Nirvana on a backhoe

Habitat restorer Kim Erion's heartfelt connection to her work

  • Kim Erion rests while hiking a logging road she decommissioned eight years ago. It is overgrown now, almost indistinguishable from the rest of the forest.

    Cory Eldridge
  • gmattrichard, Istock


Name: Kim Erion

Age: 39

Hometown: Washougal, Wash.

She says, about the green jobs movement: "The whole thing makes me sick! It is giving Johnny Backhoe Sewer-Line-Extraordinaire a ticket to change his name because he failed at business and now can turn into Acme-Eco-  Habitat Construction."

Occupation: Independent road decommissioner, habitat restorer

Hobby: Custom historic-costume tailoring

This is an old logging road -- this gnarled, overgrown greenway deep in Oregon's Coast Range. Only one thing sets it apart from the rest of the ravine: There are no tall trees. Not yet, anyway. When Kim Erion last walked the road eight years ago, log-laden trucks could still rumble down it. Now she claws back salmonberry groves and sidesteps foxglove spires. Compact and kinetic like a wrestler, her ever-braided brunette ponytail pulled through her cap, Erion spots a log and shouts, "This is my log, and so is this one," then hugs the wood and calls it "my baby."

The log is her baby because she put it there. For a Forest Service road-restoration project, Erion, her husband, Jim, and their crew tore apart the road with bulldozers and excavators, churning the hard-packed dirt into loose soil. They contoured the hillside, removed culverts, restored the streambed and planted ferns. On the last mile, Erion clenched that log in the steel maw of her excavator and nestled it into place. Then the crew spread hay to stop erosion and make it easier for plants to take root.

The job contract didn't include the hay, but Erion believed the road needed it to heal. Her contracts also never require that she lose sleep if she doesn't place a fern just so -- but she does. Knowing where a rock or log should go is sensual for her, part of a deep intuitive awareness of the forest. "I could hear where the logs wanted to be placed in the stream cutbanks," she says. "I could sense where and when to replant existing rhododendrons."

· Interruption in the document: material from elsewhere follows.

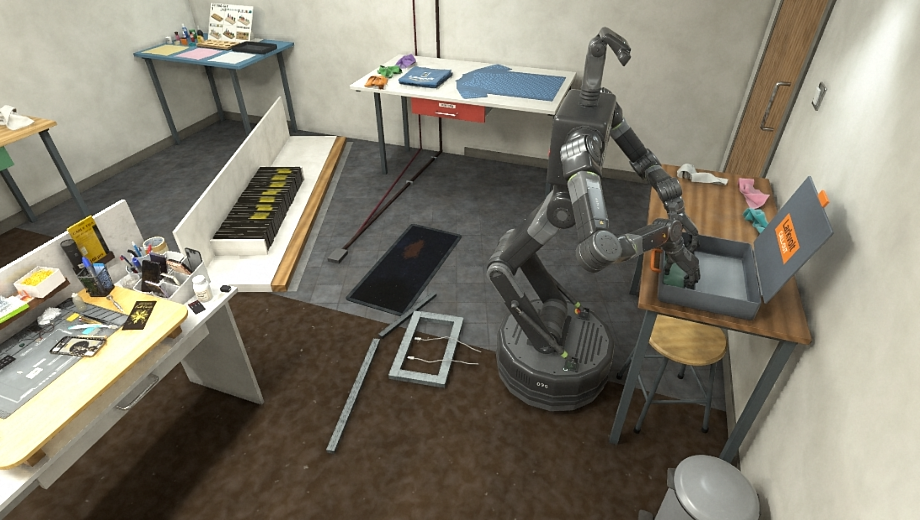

She's restored nearly one thousand miles of old logging roads and revived thousands of acres of wetland and forest across the West since 1996, working for federal and state agencies. A scant handful of people do great restorations, the kind that repair a site instead of just covering the damage, say several federal contracting officers. Erion, however, is in a class of her own. "She takes these big excavators into streams to create fish habitats and you can't tell she was there," says Lois Tate of Washington's Okanogan-Wenatchee National Forest.

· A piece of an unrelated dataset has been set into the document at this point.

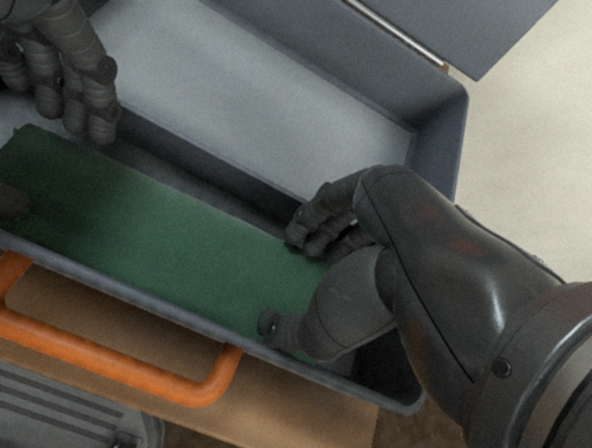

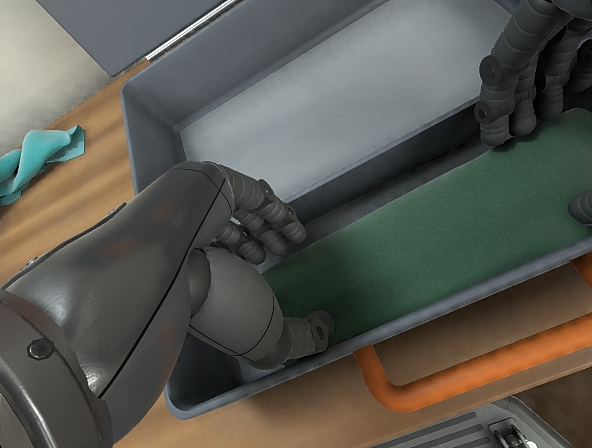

For three years before beginning restoration work, Erion and her husband ran a construction business, but a series of sour deals pushed them out. Then they decommissioned a road on the slopes of Mount Hood. Isolated in the forest, destroying one thing to repair another, Erion felt joyous. She called it Nirvana. Why not? Buddha found enlightenment under the Bodhi Tree; Erion found it atop an excavator.

Which is what separates Erion from other construction workers, and even from other Earth-lovers: She resides at the lonely crossroads of environmental idealism and backhoe pragmatism. "You have to know how to build a road first to know how to take it apart," she says. "You have to know machines can do good and harm. You have to be able to read the woods."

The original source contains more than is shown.